VERA WANG With her dreamy, $12,000 wedding gowns, her Oscar-worthy red carpet dresses and her skating costumes for ice princesses like Michelle Kwan, Wang has done more to feed our girlish fantasies than any other designer in New York. Bags, books, Barbie dolls — everything she touches turns to gold. Even her signature perfume became an instant hit, thanks to legions of brides who want the Wang imprimatur even if they can't afford her satin and lace.

RANDI WEINGARTEN They've tried to shut her out, but they can't shut her up. As president of the 140,000-member teachers union — and head of the coalition of municipal unions — Weingarten may be the one person in New York who can go mano a mano with both the mayor and schools chancellor. A former high school teacher who helped Bloomberg win contol of the schools and then blasted him for muscling through the ban on social promotions, she has the power to determine whether he'll be remembered as the education mayor or a misguided one.

HENNA WHITE Co-founder of Mother to Mother, hers was a mission born out of tragedy — Orthodox, African-American and Caribbean women who launched a dialogue following the 1991 Crown Heights riots.
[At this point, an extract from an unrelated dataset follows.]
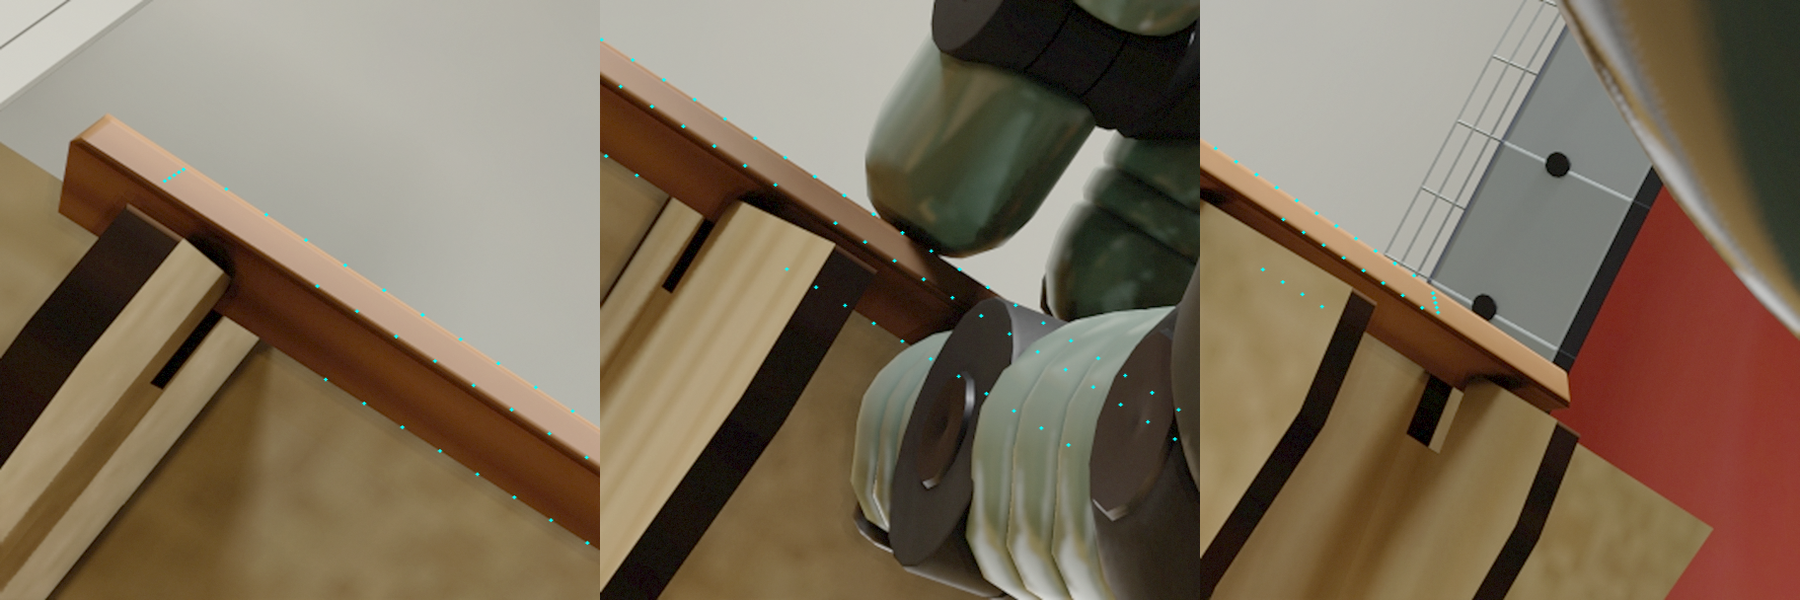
She hasn't stopped talking. Now the liaison between the Brooklyn district attorney's office and the Orthodox Jewish community, White enlists even the unlikeliest sources — wigmakers, manicurists — in her campaign to get women to report domestic violence.
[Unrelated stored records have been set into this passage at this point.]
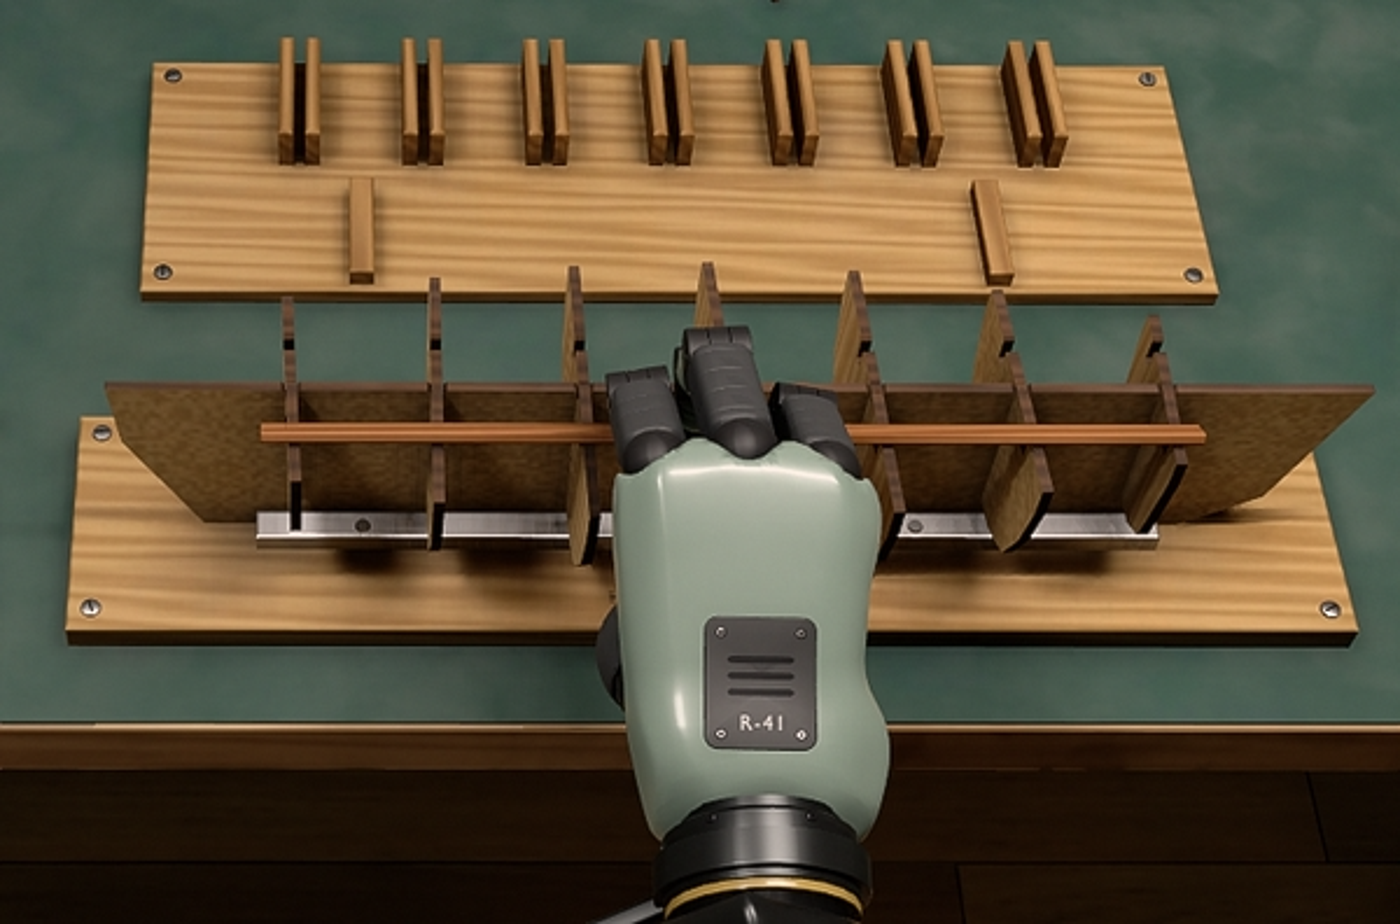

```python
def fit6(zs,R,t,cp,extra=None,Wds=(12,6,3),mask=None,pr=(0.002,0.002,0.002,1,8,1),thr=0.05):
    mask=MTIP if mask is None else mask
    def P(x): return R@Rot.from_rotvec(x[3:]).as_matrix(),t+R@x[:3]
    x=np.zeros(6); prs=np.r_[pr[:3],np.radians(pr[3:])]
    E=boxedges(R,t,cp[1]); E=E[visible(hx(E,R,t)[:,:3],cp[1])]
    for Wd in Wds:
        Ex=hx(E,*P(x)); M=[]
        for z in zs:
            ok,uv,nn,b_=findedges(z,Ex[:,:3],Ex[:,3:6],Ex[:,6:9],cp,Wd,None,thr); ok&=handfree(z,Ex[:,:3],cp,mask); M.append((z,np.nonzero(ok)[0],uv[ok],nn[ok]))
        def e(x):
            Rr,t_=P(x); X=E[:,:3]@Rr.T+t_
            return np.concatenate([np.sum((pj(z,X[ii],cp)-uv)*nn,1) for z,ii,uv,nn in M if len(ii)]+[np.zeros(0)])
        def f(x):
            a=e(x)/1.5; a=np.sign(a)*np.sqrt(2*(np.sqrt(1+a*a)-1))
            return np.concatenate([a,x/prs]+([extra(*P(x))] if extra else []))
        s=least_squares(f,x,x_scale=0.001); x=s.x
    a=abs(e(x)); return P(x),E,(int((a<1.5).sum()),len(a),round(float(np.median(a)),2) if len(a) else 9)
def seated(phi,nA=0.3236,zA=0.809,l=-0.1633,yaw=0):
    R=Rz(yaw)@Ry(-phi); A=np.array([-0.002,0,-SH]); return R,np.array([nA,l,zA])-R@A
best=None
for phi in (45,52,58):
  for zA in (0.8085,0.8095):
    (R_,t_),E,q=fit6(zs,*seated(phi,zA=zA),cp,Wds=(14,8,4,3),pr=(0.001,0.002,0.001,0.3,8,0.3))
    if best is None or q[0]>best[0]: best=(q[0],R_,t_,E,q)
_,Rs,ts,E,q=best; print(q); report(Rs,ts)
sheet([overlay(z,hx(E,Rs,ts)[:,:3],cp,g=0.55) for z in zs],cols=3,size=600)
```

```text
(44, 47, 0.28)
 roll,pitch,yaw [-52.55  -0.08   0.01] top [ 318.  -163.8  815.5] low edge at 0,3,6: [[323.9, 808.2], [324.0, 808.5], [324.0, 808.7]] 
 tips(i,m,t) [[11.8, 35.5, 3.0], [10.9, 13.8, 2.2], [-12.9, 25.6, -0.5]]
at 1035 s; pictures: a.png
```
WENDY WILLIAMS Her VH1 show is called “Wendy Williams Is on Fire,” and who are we to argue? Likened to shock jock Howard Stern —though she's black, female and not in the FCC cross hairs — her hit WBLS-FM radio show is the highest-rated girl talkie in the nation. And though she famously got Whitney Houston to cop to implants, Williams isn't afraid to bare her own demons. In her best-selling bio, she admits to affairs, a cocaine habit and her own DD breast work.

MADELYN WILS New York's first female mayor? Not so far-fetched. The TV producer-turned-activist has become a force downtown as a member of the post-Sept. 11 Lower Manhattan Development Corp. Even before that, she put in a decade building neighborhood shelters and parks. Chairwoman of Community Board 1 and mother of three, she just signed on as CEO of the Tribeca Film Insitute. A sure bet to raise an already impressive profile?

ANNA WINTOUR Let PETA throw dead raccoons on her plate. Let overworked assistants throw snitty romans à clef in her face. The Vogue editor doesn't flinch. With a clear vision and an iron will, she's the most powerful woman in fashion, with the muscle to make or break trends (see, respectively, fur and grunge) and to transform near-bankrupt design geniuses (like the pre-Dior John Galliano) into world-class stars. Bet your Manolos: No fashionista leaves home without her.

CYMA ZARGHAMI She may be the only grownup on Earth who loves being slimed. But it's all in a day's work for Zarghami, the CEO of Nickelodeon, which turned a “Double Dare” trick into a certified phenom. From “Nick at Night” to “SpongeBob SquarePants,” if your kids are watching TV, it's a good bet Zarghami had something to do with it.